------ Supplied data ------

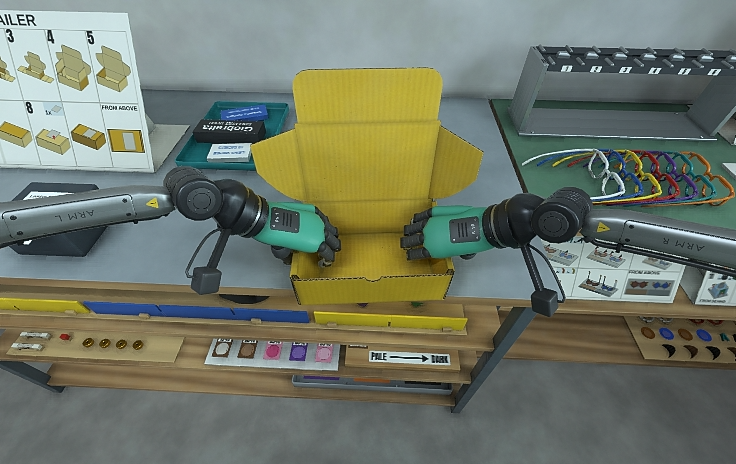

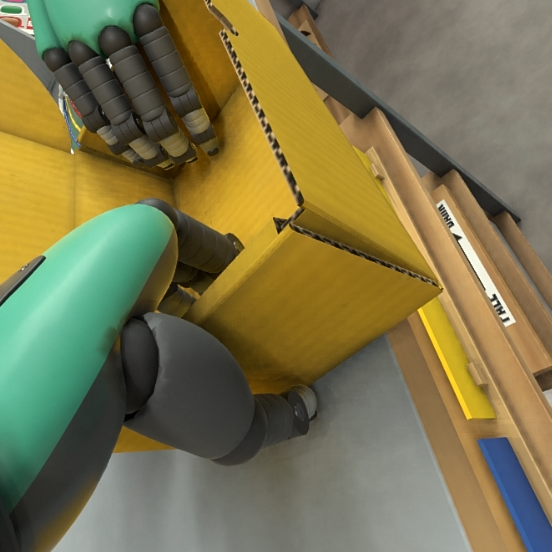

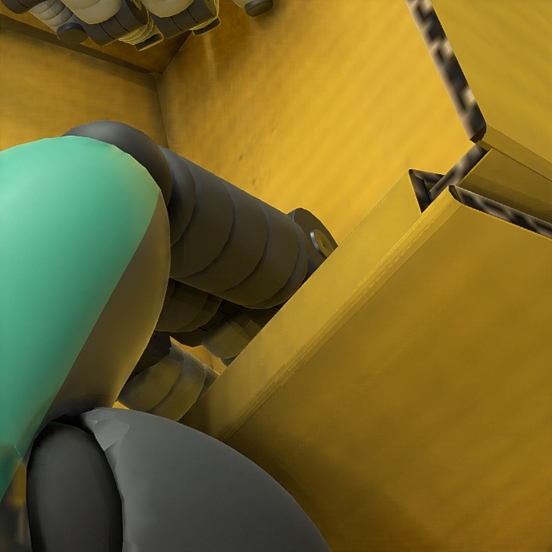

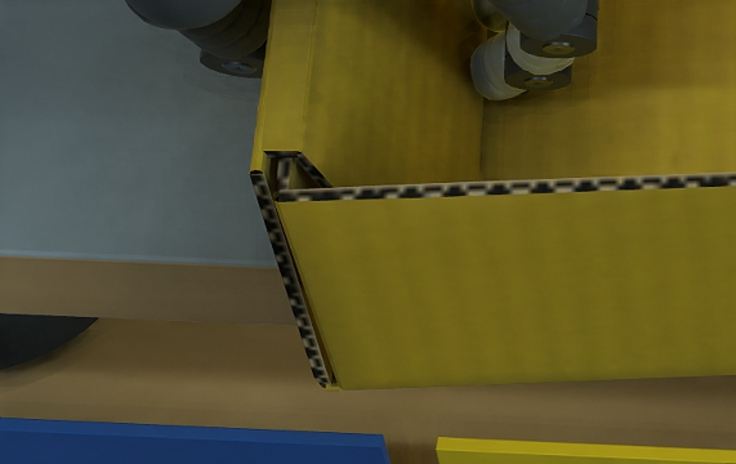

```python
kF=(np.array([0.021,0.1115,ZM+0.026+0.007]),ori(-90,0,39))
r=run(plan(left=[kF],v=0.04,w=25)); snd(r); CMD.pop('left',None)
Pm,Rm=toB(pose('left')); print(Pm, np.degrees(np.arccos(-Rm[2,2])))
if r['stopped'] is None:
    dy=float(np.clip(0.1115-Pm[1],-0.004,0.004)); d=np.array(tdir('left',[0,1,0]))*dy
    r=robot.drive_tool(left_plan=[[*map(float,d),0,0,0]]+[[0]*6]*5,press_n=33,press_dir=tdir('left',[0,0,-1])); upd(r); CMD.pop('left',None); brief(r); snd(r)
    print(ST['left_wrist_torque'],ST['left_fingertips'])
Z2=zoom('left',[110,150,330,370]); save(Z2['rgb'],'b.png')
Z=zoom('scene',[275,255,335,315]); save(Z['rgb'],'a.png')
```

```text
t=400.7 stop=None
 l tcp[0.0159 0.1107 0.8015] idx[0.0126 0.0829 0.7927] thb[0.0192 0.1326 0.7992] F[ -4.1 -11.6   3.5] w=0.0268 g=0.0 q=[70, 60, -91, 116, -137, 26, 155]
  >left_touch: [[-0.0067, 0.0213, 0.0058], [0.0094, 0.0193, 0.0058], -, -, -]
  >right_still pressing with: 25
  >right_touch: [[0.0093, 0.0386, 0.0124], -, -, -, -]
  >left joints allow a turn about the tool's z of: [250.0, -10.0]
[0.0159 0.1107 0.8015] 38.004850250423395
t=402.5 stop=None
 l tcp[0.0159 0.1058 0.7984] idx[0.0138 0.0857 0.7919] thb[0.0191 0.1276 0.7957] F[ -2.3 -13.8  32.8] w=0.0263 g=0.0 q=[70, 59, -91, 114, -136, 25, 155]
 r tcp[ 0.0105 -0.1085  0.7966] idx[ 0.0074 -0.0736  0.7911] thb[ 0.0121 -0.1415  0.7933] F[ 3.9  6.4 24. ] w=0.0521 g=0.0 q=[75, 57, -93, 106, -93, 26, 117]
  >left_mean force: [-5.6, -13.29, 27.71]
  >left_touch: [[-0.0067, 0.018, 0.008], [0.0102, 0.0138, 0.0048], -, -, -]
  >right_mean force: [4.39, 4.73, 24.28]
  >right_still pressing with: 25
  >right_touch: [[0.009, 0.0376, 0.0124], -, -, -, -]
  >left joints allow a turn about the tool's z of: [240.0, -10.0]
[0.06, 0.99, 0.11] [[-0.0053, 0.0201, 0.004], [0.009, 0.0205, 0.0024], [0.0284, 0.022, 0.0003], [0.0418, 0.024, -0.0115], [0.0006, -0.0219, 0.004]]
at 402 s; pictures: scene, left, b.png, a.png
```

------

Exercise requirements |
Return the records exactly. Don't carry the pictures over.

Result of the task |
```python
kF=(np.array([0.021,0.1115,ZM+0.026+0.007]),ori(-90,0,39))
r=run(plan(left=[kF],v=0.04,w=25)); snd(r); CMD.pop('left',None)
Pm,Rm=toB(pose('left')); print(Pm, np.degrees(np.arccos(-Rm[2,2])))
if r['stopped'] is None:
    dy=float(np.clip(0.1115-Pm[1],-0.004,0.004)); d=np.array(tdir('left',[0,1,0]))*dy
    r=robot.drive_tool(left_plan=[[*map(float,d),0,0,0]]+[[0]*6]*5,press_n=33,press_dir=tdir('left',[0,0,-1])); upd(r); CMD.pop('left',None); brief(r); snd(r)
    print(ST['left_wrist_torque'],ST['left_fingertips'])
Z2=zoom('left',[110,150,330,370]); save(Z2['rgb'],'b.png')
Z=zoom('scene',[275,255,335,315]); save(Z['rgb'],'a.png')
```

```text
t=400.7 stop=None
 l tcp[0.0159 0.1107 0.8015] idx[0.0126 0.0829 0.7927] thb[0.0192 0.1326 0.7992] F[ -4.1 -11.6   3.5] w=0.0268 g=0.0 q=[70, 60, -91, 116, -137, 26, 155]
  >left_touch: [[-0.0067, 0.0213, 0.0058], [0.0094, 0.0193, 0.0058], -, -, -]
  >right_still pressing with: 25
  >right_touch: [[0.0093, 0.0386, 0.0124], -, -, -, -]
  >left joints allow a turn about the tool's z of: [250.0, -10.0]
[0.0159 0.1107 0.8015] 38.004850250423395
t=402.5 stop=None
 l tcp[0.0159 0.1058 0.7984] idx[0.0138 0.0857 0.7919] thb[0.0191 0.1276 0.7957] F[ -2.3 -13.8  32.8] w=0.0263 g=0.0 q=[70, 59, -91, 114, -136, 25, 155]
 r tcp[ 0.0105 -0.1085  0.7966] idx[ 0.0074 -0.0736  0.7911] thb[ 0.0121 -0.1415  0.7933] F[ 3.9  6.4 24. ] w=0.0521 g=0.0 q=[75, 57, -93, 106, -93, 26, 117]
  >left_mean force: [-5.6, -13.29, 27.71]
  >left_touch: [[-0.0067, 0.018, 0.008], [0.0102, 0.0138, 0.0048], -, -, -]
  >right_mean force: [4.39, 4.73, 24.28]
  >right_still pressing with: 25
  >right_touch: [[0.009, 0.0376, 0.0124], -, -, -, -]
  >left joints allow a turn about the tool's z of: [240.0, -10.0]
[0.06, 0.99, 0.11] [[-0.0053, 0.0201, 0.004], [0.009, 0.0205, 0.0024], [0.0284, 0.022, 0.0003], [0.0418, 0.024, -0.0115], [0.0006, -0.0219, 0.004]]
at 402 s; pictures: scene, left, b.png, a.png
```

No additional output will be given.